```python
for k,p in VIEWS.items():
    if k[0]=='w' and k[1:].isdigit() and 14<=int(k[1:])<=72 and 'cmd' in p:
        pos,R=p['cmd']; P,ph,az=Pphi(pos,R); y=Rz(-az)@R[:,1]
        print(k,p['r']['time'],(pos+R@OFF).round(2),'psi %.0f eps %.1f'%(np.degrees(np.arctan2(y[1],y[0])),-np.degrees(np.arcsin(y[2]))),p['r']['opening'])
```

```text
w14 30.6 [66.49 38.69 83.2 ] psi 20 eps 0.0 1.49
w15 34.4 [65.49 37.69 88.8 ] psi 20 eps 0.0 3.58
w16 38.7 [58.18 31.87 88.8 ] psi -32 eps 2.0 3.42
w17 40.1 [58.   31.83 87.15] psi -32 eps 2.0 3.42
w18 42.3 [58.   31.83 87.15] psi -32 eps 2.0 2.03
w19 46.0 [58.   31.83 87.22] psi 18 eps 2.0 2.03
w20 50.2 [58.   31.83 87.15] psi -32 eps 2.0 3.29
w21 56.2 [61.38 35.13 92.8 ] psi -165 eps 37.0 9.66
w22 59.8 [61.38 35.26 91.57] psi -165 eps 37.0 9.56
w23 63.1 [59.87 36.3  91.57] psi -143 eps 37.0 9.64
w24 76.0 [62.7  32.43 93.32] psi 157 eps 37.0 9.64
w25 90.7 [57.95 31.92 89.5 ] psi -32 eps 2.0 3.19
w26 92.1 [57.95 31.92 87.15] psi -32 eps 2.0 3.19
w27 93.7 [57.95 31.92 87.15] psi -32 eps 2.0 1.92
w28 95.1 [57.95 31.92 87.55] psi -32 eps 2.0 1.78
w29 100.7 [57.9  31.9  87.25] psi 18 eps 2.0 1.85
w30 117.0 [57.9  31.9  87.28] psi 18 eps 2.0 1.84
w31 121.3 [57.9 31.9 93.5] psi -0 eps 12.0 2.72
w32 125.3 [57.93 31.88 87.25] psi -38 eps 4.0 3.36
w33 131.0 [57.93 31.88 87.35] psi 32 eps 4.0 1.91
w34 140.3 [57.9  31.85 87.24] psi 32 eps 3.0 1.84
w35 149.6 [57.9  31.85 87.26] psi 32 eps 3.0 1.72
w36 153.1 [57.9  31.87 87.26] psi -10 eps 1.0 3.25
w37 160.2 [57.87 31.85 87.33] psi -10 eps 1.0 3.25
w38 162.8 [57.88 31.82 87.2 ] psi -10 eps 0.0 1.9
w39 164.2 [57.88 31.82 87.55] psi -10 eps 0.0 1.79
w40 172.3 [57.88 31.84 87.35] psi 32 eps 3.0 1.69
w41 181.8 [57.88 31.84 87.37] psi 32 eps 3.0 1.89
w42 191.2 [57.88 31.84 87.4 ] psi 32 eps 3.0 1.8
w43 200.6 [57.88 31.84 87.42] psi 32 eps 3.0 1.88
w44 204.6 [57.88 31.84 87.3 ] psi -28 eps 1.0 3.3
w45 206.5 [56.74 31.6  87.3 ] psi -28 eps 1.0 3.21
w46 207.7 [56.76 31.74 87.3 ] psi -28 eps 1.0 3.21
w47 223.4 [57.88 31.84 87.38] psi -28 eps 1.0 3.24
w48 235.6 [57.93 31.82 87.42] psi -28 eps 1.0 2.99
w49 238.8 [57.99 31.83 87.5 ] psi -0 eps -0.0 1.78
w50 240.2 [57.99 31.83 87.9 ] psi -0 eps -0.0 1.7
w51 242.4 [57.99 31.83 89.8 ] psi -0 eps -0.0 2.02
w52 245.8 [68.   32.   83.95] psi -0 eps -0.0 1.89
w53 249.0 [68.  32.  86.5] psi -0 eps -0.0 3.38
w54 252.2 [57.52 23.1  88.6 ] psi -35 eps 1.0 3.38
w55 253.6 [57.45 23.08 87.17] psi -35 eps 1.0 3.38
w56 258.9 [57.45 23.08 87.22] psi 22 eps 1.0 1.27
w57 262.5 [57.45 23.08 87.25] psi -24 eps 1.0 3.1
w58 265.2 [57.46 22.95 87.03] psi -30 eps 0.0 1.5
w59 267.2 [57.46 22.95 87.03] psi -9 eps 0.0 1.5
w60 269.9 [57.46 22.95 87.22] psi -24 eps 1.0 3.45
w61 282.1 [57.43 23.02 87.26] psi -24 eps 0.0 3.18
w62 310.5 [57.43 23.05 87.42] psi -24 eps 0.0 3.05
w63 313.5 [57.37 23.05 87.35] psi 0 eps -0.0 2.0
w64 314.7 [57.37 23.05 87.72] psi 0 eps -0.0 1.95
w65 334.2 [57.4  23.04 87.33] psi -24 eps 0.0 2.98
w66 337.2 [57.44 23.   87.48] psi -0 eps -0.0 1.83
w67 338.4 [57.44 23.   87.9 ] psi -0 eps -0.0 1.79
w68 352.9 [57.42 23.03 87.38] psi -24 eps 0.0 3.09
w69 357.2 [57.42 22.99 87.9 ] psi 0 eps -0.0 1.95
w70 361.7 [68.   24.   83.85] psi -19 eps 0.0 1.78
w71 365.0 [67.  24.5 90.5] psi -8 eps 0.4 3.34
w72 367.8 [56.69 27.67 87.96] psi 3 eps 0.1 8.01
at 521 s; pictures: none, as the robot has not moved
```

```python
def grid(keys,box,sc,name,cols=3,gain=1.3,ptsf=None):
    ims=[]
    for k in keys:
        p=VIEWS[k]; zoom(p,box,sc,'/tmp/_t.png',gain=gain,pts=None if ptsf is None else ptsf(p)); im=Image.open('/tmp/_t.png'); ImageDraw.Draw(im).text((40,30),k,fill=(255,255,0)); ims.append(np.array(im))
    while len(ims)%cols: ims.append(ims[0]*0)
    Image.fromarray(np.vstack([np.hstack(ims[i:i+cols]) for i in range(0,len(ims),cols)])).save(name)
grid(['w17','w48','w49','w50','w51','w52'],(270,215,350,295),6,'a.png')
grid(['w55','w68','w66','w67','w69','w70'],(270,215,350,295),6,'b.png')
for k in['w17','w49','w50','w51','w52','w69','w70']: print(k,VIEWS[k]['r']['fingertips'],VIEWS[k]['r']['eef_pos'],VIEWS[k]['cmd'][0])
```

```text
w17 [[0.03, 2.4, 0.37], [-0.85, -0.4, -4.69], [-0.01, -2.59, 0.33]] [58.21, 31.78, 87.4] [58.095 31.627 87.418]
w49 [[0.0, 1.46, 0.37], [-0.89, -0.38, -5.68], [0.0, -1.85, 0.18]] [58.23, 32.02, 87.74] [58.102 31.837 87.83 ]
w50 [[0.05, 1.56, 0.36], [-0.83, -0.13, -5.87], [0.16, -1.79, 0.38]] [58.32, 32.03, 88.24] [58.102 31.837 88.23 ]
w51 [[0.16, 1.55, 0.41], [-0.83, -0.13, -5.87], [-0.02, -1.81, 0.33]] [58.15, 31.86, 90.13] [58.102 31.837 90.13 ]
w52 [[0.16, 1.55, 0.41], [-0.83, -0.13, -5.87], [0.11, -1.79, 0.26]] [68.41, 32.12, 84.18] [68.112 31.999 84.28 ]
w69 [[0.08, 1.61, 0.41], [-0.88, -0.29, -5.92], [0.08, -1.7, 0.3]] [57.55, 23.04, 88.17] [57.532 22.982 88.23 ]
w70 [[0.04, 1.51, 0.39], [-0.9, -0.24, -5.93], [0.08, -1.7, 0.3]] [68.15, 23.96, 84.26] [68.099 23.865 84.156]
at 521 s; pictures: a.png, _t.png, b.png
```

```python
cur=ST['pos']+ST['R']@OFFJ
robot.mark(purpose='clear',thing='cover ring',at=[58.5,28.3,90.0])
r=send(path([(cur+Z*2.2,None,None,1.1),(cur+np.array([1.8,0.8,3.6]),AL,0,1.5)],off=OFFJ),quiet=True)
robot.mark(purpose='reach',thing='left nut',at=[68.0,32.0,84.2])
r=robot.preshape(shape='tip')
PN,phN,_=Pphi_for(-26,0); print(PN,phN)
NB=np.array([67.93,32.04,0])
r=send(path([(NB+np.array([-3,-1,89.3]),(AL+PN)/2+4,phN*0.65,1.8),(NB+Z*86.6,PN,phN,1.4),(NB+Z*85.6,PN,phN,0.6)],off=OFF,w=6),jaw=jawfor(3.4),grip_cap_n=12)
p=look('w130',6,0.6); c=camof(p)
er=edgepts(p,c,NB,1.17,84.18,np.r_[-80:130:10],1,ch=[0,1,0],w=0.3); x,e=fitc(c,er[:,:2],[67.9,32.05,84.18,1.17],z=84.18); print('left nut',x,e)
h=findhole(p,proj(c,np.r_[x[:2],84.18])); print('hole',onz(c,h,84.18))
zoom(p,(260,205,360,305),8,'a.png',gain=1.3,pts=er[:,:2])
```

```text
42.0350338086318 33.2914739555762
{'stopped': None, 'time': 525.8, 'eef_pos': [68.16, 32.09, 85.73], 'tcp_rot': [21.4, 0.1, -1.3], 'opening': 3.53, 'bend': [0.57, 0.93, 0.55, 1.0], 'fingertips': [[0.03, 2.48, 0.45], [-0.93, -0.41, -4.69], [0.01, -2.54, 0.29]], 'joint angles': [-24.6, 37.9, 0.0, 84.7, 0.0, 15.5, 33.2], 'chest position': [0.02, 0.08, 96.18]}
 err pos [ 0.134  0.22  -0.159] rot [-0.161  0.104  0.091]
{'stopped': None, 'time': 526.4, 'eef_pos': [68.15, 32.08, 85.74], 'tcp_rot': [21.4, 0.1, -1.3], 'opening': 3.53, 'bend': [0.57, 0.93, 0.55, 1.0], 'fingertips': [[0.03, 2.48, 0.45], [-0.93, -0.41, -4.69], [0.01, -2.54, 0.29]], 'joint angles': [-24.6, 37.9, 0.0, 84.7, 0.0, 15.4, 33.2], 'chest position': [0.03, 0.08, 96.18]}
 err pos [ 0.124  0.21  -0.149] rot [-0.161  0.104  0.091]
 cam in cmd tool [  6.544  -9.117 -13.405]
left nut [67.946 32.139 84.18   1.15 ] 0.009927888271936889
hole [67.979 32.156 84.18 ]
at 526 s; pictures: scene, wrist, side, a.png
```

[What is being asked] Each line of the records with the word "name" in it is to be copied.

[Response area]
def grid(keys,box,sc,name,cols=3,gain=1.3,ptsf=None):
    Image.fromarray(np.vstack([np.hstack(ims[i:i+cols]) for i in range(0,len(ims),cols)])).save(name)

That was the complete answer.